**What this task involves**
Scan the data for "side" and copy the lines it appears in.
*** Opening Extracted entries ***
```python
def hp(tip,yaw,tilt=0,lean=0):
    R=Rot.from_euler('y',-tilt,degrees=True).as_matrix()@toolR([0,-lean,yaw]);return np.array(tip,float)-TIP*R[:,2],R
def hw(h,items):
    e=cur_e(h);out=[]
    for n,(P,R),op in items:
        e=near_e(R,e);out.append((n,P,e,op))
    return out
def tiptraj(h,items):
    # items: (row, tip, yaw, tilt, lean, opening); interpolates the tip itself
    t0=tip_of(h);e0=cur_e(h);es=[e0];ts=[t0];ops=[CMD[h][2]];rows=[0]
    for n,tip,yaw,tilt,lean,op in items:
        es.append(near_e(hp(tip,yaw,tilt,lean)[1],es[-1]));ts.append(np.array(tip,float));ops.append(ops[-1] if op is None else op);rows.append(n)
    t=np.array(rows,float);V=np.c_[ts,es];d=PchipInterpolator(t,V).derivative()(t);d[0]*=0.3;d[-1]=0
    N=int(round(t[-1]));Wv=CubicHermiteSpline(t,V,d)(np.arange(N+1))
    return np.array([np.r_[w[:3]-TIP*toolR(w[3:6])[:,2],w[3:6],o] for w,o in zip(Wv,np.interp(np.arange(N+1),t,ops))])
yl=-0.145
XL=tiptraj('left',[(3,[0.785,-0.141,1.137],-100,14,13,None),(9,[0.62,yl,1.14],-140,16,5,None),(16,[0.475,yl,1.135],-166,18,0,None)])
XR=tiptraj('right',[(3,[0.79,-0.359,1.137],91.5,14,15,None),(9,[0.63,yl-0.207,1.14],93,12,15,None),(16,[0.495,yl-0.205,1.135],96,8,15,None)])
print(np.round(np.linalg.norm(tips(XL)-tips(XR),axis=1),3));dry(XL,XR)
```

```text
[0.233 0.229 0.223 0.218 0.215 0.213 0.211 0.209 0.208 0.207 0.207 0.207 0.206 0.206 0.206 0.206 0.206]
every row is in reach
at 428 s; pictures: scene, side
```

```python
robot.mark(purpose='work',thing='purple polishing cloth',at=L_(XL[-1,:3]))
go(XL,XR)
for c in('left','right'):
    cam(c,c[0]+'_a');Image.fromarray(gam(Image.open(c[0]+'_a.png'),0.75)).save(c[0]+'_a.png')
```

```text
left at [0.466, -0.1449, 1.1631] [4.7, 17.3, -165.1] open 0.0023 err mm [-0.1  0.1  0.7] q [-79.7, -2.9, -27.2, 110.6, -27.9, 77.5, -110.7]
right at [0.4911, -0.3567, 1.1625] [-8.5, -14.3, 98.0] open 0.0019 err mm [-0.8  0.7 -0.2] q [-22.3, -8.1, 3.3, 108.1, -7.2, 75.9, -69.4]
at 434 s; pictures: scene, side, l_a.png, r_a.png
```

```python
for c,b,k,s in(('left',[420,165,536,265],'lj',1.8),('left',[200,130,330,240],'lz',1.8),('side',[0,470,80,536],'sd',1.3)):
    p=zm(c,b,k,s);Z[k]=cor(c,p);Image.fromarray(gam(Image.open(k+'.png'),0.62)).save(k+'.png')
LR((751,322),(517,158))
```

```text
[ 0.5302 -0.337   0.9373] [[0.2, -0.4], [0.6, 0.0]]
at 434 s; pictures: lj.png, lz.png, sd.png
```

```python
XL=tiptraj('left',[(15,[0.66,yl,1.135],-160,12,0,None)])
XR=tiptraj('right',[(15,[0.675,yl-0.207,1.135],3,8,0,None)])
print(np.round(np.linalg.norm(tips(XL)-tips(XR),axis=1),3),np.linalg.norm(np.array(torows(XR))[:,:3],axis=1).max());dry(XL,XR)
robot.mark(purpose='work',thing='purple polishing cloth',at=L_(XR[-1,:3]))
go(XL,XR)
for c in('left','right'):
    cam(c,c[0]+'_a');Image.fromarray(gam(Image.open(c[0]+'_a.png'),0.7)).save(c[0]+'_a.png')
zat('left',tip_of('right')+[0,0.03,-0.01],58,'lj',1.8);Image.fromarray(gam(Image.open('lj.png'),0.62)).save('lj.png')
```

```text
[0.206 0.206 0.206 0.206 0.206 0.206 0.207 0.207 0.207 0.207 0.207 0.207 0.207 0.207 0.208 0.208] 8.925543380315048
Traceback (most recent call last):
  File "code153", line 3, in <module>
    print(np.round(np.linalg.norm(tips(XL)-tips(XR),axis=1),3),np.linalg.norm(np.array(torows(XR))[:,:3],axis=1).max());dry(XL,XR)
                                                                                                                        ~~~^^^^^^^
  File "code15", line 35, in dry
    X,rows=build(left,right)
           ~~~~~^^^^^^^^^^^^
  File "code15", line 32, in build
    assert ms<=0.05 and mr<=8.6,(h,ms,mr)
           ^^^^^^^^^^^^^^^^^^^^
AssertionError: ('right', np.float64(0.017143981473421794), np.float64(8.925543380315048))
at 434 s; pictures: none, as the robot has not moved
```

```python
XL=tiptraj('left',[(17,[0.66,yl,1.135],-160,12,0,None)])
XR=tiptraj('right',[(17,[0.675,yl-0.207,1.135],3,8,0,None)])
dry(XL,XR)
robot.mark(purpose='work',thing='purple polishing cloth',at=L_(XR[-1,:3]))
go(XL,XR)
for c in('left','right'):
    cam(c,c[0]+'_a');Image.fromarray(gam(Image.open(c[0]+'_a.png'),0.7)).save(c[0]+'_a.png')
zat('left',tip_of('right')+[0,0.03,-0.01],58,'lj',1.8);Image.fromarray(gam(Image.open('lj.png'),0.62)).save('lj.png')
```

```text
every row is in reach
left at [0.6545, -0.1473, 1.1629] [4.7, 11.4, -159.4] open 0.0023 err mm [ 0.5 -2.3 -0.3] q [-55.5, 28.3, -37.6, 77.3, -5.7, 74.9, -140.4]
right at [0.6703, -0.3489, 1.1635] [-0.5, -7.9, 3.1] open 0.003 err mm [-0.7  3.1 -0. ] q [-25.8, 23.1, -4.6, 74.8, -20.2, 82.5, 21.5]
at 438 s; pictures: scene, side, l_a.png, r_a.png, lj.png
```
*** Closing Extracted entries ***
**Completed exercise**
at 428 s; pictures: scene, side
at 434 s; pictures: scene, side, l_a.png, r_a.png
for c,b,k,s in(('left',[420,165,536,265],'lj',1.8),('left',[200,130,330,240],'lz',1.8),('side',[0,470,80,536],'sd',1.3)):
at 438 s; pictures: scene, side, l_a.png, r_a.png, lj.png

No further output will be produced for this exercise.